Worked great! Thanks!!
Thanks for the fast responses. I updated the URL and everything has now completed successfully.
@Charlie_Powell Sweet, nice and easy, looks good. Pi4, 0.12-0.15 (Can't remember where this started) original install with about 10 plugins and standard updates/upgrades since. Took less than 5 minutes to run and looks to be working fine. Thanks for the sweet script!
All went well with the base install, It initially screwed my GPX plugin. I couldn't install the plugin from the plugin manager so installed it manually. Re-created the gpx.ini file and away I went.
I'm running OctoPrint 1.4.2, OctoPi 0.18.0.
Thank you
Yeah, that bug of not being able to install should be fixed in the next release of OctoPrint.
If I were a newbie to Linux then I would have given up, So a message to anyone who is new and cannot follow logs and diagnose issues in Linux I would avoid the upgrade if you have tons of plugins. But thank you to whoever created this script. I'm guessing @jneilliii?
Nope not me, @Charlie_Powell all the way. He's new on the scene and has quickly become a plugin author (WS281x LED Status) as well as a huge help in discord, here in the forum, and assisting Gina with issue/bug maintenance triage and fixing.
@Charlie_Powell Sorry, that is not correct. Klipper itself is written in Python. Look at this folder:
klippy is the core of Klipper's functionality. Klipper is still based on Python 2.7.There is even a branch of Klipper where work is being done on porting to Python 3, but it's stale. "Master" gets updates on a daily basis, the branch for Python 3 is three months old.
Octoklipper is simply a regular plugin for Octoprint, written by another guy.
It is not necessary for interoperability, but makes configuration of Klipper available through Octoprint which is pretty nice.
The plugin has a fork for Python 3 which seems to work pretty well.
Klipper itself seems quite stuck in 2.7. The maintainers are very active in developing functional improvements, but questions about Python 3 get canned answer. Since it's nothing I need to expose to the internet, that's sort of ok - as long as it stays compatible with my Octopi.
Ah ok, I read the wrong thing (maybe it was the printer firmware side? can't remember!), sorry.
I have done some more poking and it definitely creates its own virtual environment, looked through the install scripts - as good software does - so there should be no issue at all, since we are only touching OctoPrint's environment.
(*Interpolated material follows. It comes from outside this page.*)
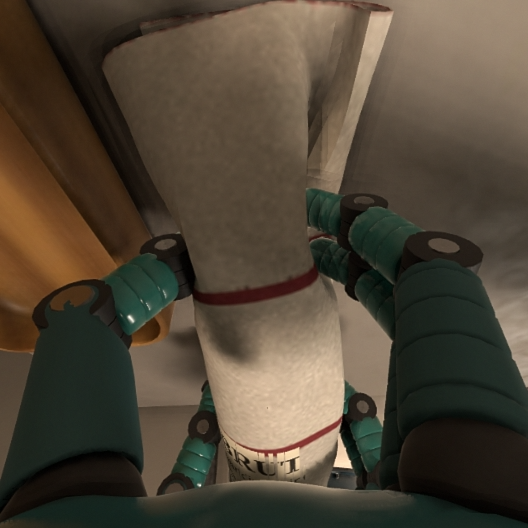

Klipper will still work, since all OctoPi distributions have both Python 2.7 and 3.x installed at a system level - that does not change in the script, the only thing that does is the virtual environment where OctoPrint (not klipper) is installed.
Hope that makes sense.
To add to that: while it is not possible to eg run OctoPrint with Python 3 and a plugin for OctoPrint with Python 2, it is possible to run OctoPrint with Python 3 and Klipper with Python 2 because they are different processes.
Isn't the plug-in for klipper required in order to use klipper?
From what I have heard, no, the plugin is not required. If you do intend to use the plugin with OctoPrint running on Python 3, you must use the Python 3 version of the plugin. However, Klipper itself can be running on Python 2.
Read (and follow) the instructions on upgrading more carefully. The upgrade script is not a plugin, so it should not be installed as a plugin. The upgrade script is something you would run in an SSH session (eg Putty), or using a keyboard and display on the Pi.
Is there a python 3 version of the klipper plugin? I can't find one.
@simpat1zq - there will be within the week, its being adopted by someone who has updated it to be Py3 compatible.
@jdcamc I'm not sure what to say.... This is not a plugin, read the instructions, it goes nowhere near the plugin manager.
You can use Octoprint and Klipper without the plugin. The printer-queue is /tmp/primter which looks a bit odd, but for Octoprint, Klipper behaves like a standard printer. It handles the common G-codes like temperature control, G28, G1 and the like. The plugin gives you the capability to edit the Klipper-configuration with data like default acceleration etc from within the browser. This is a huge bonus over Marlin where simple things like configuring ABL require the compilation of a new firmware file.
Thank you. Is there a github link to the project?
This is the link to the adoption ticket:
The repo is here:
The upgrade worked very well. So simple. Thanks for making the upgrade easy. I did have one issue after the upgrade. Trying to install a new plugin, I got the error message that my OctoPrint was not connected to the internet. I ran through all of the connectivity checks and it was connected. I spent a little time trying to identify the issue with no success. I rebooted Octoprint and the Raspberry Pi several times, no joy.
I decided to manually download the zip file for the plugin that I wanted. It upgraded and once the system rebooted it was working fine.
Thanks to all for making this so super simple.